Пердомо чуть не расхохотался, но сдержался и напустил на себя серьезный вид.
— Все, что я вижу здесь, — это мальчик, но он очень далеко. Откуда мне знать, что это ты?
Грегорио заметно расстроился из-за того, что отец не поверил в его успешное выступление:
— Папа, ну посмотри на одежду! Ты эту куртку, красную с белым, видел на мне сотни раз!
Увидев вполне ожидаемую реакцию мальчика, Пердомо дал волю веселью:
— Скажи, какую вещь ты выбрал, чтобы превзойти этого скрипача?
— Я вспомнил, как ты всегда говорил, что «Битлз» были как Шуберт двадцатого века.
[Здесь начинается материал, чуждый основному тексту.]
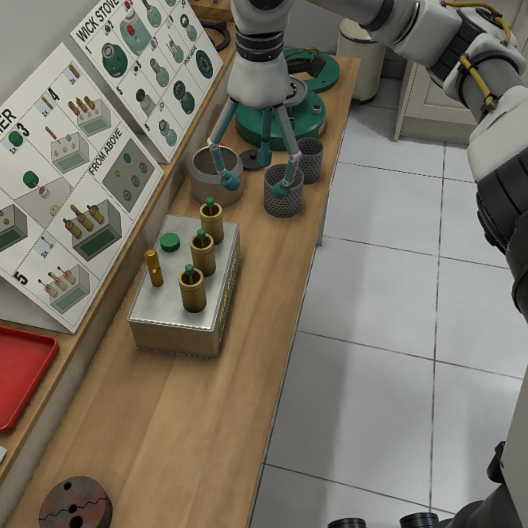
А поскольку у нас в гостиной стоят все твои диски, я их прослушивал, чтобы найти привязчивую мелодию.
— Уже за одно то, что выбрал «Битлз», ты заслуживаешь награды!
— Я играл «Восемь дней в неделю», очень живо.
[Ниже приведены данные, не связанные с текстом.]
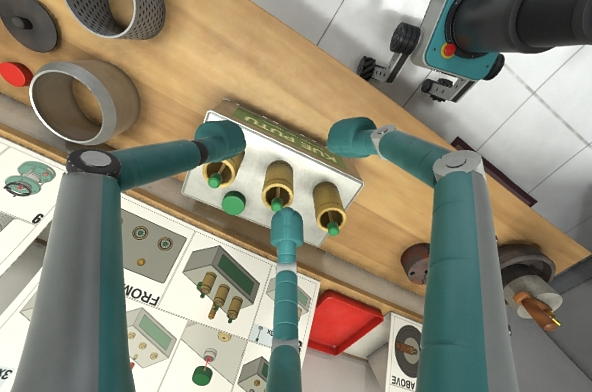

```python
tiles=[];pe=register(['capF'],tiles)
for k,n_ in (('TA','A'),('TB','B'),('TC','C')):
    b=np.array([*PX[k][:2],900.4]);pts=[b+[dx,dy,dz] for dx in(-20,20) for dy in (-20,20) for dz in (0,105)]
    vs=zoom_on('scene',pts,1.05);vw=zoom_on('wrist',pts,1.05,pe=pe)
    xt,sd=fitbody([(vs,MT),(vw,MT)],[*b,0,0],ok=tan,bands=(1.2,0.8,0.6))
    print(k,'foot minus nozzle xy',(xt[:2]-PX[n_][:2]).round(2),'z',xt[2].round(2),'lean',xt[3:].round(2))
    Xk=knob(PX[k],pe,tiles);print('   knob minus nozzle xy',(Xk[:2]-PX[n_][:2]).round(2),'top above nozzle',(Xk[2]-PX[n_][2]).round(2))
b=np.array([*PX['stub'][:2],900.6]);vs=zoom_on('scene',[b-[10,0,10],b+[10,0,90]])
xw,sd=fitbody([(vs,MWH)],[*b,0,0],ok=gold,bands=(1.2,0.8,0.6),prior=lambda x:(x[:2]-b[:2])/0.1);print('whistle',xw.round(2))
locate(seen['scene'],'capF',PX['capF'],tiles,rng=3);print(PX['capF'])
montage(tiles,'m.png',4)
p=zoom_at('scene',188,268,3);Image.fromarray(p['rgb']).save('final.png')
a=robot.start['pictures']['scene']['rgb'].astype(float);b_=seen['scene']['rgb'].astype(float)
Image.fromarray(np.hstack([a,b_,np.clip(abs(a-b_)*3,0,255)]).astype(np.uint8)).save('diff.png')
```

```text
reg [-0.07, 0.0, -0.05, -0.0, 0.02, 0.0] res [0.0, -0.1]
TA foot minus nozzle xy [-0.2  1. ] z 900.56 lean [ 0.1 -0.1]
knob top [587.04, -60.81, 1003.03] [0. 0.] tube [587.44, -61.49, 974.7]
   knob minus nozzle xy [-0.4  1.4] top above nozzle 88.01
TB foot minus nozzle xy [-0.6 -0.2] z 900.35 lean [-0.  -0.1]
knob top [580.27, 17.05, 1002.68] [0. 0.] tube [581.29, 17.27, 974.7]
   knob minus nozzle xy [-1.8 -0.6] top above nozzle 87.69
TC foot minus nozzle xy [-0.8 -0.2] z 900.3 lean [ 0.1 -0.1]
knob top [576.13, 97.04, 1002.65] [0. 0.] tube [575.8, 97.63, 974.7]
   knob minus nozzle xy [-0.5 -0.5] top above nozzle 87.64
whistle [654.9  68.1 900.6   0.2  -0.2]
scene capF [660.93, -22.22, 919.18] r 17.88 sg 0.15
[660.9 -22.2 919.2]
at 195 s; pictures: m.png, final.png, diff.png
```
В ответ Пердомо начал напевать песню, отбивая ритм ладонями: «Ain’t got nothin’ but love, babe, eight days a week».
[11]
Грегорио почувствовал себя неловко оттого, как мало изящества было в движениях отца:
— Довольно, папа.
Пердомо заверил мальчика, что на этой же неделе они решат вопрос со скрипкой, но сначала заставил его пообещать, что тот больше не станет демонстрировать свои музыкальные способности в метро.
— Несколько месяцев назад группа неонацистов убила мальчика в Легаспи. А кражи и нападения происходят каждый день.
— Но все время становится все больше камер, папа, — ответил ему сын. — И скоро начнут действовать патрули с собаками. Мне кажется, я в метро в большей безопасности, чем на улице.
— Тебе только тринадцать, Грегорио. Мальчик тринадцати лет в наше время не может чувствовать себя в безопасности нигде. Тем более со скрипкой, какую мы, возможно, тебе купим.
Мальчик пришел в восторг от мысли, что наконец станет обладателем хорошего инструмента. Пердомо не стал говорить, что теперь у него есть прекрасный повод позвонить Элене Кальдерон.